Face Robot is a true muscle/tissue based simulation.

Face Robot

Face Robot is a special projects tool from Softimage that isnt a part of any of the three price points currently available to XSI users. Its a standalone product, still in development, but could likely become integrated into the general software after it has been ground through the production grinder. Face Robot is a true muscle/tissue based simulation that actually approximates the skull, muscle and sinew under the flash surface. Based on an approximate musculature of the face, the software allows the user through an interactive gui based pick session to define key points on the face. Models are adorned with tracking points from which were generated the control system for the entire face. Pull on the control points and its amazing to watch the mesh accurately slide over the underlying tissue. Softimage also hinted that this technology will extend beyond just facial animation. Body Robot anyone?

Blur Studio uses this tool to produce a huge amount of very high quality facial animation in an extremely short time span. By their calculations, they were able to produce a finished second of facial animation in one hour, with the performance results surpassing expectations.

The system implications go much further than animation productivity and quality. The number of facial MoCap points has been severely reduced saving significant time and difficulty in the point placement process and the post cleanup work (not to mention money on spirit gum, or whatever they used.

Is this something that will be available to the masses? My impression is, probably not at first, but definitely down the not too distant road. History has shown this to be the case with other technologies developed by special projects.

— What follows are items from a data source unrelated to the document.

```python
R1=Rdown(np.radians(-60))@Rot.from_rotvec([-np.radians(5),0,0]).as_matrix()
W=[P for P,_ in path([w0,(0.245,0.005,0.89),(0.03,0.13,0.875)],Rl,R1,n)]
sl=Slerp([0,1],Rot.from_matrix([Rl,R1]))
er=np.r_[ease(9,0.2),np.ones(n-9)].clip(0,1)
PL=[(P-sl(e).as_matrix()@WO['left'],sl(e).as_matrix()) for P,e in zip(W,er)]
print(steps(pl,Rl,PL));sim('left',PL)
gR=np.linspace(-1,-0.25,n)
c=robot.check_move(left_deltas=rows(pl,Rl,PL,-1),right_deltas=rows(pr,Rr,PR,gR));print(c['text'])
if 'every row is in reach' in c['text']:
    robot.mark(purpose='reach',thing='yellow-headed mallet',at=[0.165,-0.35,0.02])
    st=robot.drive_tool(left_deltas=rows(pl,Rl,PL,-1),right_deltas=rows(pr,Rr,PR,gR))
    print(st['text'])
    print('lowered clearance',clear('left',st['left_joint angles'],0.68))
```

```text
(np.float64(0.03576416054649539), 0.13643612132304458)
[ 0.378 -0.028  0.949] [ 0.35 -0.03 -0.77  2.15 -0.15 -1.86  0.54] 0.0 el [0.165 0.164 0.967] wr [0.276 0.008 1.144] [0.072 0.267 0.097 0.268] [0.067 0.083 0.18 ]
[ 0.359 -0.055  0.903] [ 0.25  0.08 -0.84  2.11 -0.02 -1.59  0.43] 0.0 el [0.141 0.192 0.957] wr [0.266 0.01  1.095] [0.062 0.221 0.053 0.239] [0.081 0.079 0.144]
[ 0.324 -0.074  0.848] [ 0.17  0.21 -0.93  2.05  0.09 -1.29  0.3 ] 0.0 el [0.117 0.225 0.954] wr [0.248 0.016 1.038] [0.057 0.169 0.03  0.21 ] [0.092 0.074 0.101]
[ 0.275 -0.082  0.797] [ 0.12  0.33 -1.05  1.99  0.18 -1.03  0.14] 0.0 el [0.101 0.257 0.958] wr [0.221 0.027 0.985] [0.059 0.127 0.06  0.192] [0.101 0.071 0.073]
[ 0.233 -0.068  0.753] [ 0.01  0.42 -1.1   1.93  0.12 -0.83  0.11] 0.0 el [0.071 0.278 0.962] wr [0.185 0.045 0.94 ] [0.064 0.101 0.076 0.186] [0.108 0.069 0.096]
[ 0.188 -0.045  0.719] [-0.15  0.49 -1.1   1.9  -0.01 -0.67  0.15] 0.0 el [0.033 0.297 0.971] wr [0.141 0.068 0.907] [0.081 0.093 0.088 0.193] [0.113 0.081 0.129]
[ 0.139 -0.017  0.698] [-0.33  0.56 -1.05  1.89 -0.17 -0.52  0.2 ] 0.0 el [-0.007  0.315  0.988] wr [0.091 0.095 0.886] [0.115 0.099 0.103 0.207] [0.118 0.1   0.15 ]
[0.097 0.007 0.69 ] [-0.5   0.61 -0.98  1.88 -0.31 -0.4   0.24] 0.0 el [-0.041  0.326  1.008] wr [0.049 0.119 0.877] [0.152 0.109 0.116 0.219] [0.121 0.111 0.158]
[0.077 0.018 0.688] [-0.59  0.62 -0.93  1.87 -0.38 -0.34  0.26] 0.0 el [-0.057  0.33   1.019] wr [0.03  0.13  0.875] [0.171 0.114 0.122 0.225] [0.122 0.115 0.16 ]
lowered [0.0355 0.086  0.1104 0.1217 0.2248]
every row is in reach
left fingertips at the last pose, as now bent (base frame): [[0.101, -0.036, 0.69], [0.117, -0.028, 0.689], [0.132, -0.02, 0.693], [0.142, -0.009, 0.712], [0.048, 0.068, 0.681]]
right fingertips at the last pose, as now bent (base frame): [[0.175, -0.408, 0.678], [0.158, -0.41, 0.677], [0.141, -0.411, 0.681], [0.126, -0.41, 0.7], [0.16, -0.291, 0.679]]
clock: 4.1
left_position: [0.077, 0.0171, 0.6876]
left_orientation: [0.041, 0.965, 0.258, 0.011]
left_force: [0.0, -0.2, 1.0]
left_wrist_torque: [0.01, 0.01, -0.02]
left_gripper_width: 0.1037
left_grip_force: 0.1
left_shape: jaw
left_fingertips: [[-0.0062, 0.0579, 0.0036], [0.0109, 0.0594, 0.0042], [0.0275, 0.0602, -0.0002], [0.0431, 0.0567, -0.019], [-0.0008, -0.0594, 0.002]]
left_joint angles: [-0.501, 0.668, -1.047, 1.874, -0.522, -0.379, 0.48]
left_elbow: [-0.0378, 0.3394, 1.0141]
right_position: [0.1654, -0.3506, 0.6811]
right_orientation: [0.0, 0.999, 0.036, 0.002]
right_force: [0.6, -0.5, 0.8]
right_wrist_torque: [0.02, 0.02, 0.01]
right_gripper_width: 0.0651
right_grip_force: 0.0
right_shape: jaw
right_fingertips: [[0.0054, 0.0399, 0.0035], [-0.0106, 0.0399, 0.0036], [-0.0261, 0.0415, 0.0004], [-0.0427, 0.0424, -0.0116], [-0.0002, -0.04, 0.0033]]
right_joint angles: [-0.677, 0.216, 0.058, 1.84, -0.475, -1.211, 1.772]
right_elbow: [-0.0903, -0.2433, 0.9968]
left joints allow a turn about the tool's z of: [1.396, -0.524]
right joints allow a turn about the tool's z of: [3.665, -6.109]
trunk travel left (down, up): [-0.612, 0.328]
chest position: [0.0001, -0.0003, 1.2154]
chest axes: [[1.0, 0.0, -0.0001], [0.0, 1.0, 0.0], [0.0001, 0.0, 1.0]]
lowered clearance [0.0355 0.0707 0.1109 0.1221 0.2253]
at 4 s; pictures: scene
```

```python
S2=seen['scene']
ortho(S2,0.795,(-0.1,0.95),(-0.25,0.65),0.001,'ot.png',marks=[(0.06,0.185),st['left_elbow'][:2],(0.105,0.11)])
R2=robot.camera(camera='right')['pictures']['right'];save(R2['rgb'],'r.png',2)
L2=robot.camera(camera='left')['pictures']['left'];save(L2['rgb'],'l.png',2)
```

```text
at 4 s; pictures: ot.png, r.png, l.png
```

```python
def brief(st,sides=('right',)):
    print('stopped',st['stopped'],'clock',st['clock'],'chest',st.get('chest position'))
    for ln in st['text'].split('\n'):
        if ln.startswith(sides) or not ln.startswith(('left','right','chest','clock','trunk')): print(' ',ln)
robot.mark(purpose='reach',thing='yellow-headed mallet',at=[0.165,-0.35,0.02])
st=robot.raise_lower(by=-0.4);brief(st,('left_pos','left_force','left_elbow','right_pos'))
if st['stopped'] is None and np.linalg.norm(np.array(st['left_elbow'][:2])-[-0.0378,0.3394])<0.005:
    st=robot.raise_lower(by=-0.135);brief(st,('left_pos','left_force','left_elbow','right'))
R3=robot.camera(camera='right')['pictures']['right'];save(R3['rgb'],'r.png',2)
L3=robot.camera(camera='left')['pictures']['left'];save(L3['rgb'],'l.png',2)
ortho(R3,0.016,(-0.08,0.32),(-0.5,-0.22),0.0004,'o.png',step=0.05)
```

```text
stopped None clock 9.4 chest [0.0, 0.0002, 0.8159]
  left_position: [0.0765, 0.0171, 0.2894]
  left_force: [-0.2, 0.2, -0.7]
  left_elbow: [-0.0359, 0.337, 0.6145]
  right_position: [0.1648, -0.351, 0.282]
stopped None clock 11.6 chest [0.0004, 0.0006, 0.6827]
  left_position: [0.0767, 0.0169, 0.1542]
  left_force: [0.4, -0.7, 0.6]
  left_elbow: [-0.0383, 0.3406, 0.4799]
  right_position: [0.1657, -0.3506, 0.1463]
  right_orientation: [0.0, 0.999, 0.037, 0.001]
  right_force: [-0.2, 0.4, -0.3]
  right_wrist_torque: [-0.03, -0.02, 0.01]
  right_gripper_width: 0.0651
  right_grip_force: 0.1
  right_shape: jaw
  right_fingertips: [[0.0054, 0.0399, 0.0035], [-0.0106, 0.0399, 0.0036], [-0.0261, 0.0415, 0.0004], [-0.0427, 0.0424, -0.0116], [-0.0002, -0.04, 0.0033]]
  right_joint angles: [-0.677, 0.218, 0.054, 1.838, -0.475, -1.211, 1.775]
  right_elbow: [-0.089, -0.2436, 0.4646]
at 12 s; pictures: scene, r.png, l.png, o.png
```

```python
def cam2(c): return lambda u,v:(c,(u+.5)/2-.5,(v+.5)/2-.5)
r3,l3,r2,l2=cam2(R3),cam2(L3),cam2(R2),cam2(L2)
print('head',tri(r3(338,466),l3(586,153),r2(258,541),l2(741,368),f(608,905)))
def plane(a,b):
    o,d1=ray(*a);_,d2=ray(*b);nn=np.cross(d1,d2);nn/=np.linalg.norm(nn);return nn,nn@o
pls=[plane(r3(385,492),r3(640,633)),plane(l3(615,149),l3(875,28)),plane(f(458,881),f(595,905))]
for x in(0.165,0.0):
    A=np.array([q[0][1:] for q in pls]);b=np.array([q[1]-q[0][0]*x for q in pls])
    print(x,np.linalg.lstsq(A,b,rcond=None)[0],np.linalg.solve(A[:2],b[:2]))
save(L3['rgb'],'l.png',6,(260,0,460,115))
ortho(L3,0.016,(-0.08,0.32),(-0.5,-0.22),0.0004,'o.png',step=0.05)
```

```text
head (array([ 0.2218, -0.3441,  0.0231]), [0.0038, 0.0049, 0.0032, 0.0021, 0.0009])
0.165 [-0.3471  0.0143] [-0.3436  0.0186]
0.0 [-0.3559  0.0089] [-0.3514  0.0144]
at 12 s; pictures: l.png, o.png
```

One more thing: For anyone out there quick to mention any of the various existing facial animation systems, I should tell you now that while these systems offer some nice tools for time saving and efficiency, not one of them comes remotely close in performance results per unit of work. Keep in mind that these other programs have been in development for years and what were seeing from Face Robot is just the first cycle. Its only going to get better from here. The bar has been raised, and that can only be good for all of us.

Ed Harriss is a 3D artist/technical director working at Alternate Route Studios in North Carolina. He is a Softimage expert and very well known in the community for his Softimage Learning Tools and his book How to Get a Job in CG. He also writes for several online and print magazines and is forum moderator on XSI Base.com.